Queria entender que tipo de linha de pensamento leva a crença que uma mulher educada é uma ameaça a sociedade? Talvez, por que a educação possa acabar com abusos como das meninas-noivas, infiro.
Mas, não caiam no simplismo de crer que isso é algo ocidente contra oriente, por que quantos são os casos de meninas seqüestradas jovenzinhas para serem comercializadas no nocivo mercado da prostituição infantil e tráfico internacional de seres humanos, aqui em nosso próprio país? Ou as meninas que são verdadeiras escravas trabalhando como domésticas? A violência e os abusos variam, mas estão presentes em todo canto desse planeta.

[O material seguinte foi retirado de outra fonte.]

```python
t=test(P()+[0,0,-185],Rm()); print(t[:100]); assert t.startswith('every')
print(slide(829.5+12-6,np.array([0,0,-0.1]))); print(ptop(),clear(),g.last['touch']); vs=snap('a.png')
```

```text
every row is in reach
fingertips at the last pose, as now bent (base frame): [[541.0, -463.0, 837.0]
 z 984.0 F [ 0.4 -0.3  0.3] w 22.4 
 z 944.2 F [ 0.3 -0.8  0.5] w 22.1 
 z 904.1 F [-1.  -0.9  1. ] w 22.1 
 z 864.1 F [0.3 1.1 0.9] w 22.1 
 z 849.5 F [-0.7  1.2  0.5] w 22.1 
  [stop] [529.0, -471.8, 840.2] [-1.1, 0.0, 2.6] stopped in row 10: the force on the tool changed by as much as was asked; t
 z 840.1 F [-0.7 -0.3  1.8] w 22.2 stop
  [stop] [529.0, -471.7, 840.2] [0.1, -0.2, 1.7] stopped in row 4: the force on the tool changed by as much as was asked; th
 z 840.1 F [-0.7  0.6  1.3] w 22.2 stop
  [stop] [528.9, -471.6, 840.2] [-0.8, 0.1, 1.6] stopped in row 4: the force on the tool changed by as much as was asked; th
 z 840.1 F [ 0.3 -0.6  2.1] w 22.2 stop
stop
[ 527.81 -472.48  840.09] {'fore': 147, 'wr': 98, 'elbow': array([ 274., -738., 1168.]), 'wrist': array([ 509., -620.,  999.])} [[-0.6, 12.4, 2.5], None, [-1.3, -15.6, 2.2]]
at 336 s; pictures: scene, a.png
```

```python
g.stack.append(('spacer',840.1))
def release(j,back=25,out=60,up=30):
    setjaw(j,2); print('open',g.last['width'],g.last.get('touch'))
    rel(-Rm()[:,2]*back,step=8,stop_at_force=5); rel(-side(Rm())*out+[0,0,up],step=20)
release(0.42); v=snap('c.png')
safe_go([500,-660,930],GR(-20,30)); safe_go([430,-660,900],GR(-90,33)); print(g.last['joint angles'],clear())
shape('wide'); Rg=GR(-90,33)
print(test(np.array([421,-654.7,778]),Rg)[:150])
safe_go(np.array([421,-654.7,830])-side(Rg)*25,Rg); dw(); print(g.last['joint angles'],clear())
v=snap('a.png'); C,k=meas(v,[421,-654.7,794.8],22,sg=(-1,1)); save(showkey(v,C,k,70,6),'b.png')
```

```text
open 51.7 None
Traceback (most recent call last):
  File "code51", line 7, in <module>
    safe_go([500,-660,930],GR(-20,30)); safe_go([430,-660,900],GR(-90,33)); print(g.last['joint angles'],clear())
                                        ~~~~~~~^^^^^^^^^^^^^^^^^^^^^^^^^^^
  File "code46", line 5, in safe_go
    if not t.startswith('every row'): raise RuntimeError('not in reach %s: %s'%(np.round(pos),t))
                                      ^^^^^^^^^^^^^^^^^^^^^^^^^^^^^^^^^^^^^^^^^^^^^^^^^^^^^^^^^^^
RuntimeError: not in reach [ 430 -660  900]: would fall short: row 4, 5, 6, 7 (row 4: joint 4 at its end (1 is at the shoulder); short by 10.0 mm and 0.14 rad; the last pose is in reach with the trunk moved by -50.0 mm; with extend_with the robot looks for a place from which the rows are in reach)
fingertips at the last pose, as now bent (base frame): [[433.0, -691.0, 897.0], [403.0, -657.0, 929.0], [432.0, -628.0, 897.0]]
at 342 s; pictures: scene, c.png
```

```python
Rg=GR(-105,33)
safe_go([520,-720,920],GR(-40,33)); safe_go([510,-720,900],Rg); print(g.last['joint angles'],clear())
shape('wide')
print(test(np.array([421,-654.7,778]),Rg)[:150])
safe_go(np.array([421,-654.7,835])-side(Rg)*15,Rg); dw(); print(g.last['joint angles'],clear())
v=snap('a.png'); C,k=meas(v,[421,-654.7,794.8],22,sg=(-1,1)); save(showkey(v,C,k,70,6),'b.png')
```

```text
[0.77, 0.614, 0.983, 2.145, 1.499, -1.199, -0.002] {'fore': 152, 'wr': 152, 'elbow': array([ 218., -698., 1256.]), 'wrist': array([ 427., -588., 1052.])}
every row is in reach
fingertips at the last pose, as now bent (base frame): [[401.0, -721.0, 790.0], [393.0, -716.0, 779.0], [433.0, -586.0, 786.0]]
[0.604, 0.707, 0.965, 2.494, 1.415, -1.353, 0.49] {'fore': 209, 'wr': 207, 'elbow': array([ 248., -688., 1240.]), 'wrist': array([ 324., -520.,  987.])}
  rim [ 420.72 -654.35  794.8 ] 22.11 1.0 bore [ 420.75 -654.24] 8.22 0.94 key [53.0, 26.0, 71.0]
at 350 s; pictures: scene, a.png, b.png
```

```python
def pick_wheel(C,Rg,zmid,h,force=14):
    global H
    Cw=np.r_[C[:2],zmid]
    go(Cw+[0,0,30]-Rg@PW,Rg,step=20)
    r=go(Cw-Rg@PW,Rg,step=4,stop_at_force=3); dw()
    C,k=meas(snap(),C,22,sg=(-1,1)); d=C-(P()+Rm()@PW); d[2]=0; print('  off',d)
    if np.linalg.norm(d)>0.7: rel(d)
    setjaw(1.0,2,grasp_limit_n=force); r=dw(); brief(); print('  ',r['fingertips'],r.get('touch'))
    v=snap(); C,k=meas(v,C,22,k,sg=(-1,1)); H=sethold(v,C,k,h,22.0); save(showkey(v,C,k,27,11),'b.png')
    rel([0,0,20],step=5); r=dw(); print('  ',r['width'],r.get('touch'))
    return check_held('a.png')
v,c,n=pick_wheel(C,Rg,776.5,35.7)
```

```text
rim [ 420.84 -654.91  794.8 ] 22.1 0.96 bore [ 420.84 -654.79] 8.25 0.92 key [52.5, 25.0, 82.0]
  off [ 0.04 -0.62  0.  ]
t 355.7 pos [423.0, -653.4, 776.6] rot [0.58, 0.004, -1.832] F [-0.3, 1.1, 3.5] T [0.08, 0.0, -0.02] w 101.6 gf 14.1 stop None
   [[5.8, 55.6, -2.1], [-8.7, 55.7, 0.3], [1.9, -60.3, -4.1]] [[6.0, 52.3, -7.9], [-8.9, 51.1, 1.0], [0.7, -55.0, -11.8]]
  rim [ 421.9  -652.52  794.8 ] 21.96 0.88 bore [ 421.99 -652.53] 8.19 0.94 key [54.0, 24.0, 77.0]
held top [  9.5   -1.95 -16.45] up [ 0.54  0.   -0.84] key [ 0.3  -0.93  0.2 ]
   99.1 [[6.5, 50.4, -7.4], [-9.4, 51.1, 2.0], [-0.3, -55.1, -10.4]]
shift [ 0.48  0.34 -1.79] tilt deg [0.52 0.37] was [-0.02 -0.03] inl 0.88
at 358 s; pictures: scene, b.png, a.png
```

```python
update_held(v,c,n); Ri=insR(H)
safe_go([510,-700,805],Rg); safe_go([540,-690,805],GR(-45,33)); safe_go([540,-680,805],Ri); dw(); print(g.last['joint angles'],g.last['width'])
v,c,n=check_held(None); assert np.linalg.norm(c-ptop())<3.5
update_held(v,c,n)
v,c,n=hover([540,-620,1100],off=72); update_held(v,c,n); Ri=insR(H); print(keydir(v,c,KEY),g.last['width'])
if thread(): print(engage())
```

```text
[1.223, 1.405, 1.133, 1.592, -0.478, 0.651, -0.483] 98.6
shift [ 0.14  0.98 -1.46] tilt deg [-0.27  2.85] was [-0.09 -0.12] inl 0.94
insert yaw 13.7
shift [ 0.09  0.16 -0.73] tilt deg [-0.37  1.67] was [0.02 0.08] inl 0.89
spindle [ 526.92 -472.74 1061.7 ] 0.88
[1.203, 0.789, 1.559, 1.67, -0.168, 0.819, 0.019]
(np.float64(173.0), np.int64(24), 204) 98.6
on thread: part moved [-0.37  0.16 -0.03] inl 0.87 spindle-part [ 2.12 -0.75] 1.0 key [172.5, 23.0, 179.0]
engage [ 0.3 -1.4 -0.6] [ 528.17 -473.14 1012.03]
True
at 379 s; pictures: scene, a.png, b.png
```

Muitos analistas de relações internacionais defendem a tese do relativismo cultural como o impedimento natural para existência de uma noção única de Direitos Humanos e que no caso da promoção dos direitos das mulheres o que há é uma imposição ocidental colonialista e racista, posto que seria calcada numa pretensa noção de superioridade civilizacional e racial.
Eu acredito que há uma noção única de dignidade humana que nos une como espécie e se apresenta, por exemplo, no fato de ser culturalmente universal a existência de cerimônias para honrar e marcar a despedida de nossos mortos, também é universal o direito e a vontade de viver, de sonhar. Claro, que isso não é base jurídica para justificar a existência dos Direitos Humanos, mas é base moral para defendê-los.
Justificar a inação diante das violações dos direitos dessas meninas à vida, a não serem mutiladas, a serem educadas e respeitadas é ser cúmplice e dizer que isso é cultural ou religioso é querer crer que as condutas humanas são estanques e que as sociedades e religiões não evoluem.
Mas, nós sabemos que para quem pensa assim é mais importante a retórica de resistência ao ocidente (leia-se EUA) do que a situação das mulheres ou das minorias religiosas.
Que esse Dia Internacional das Meninas nos faça debater e pensar sobre a situação das meninas de modo franco e direto e que não se perca e se transforme em um dia de compartilhar mensagens “fofinhas” em redes sociais e gestos vazios e politicamente interesseiros de supostos defensores da causa da mulher. Afinal, esse não é um dia cor de rosa, mas vermelho com o sangue das meninas do mundo.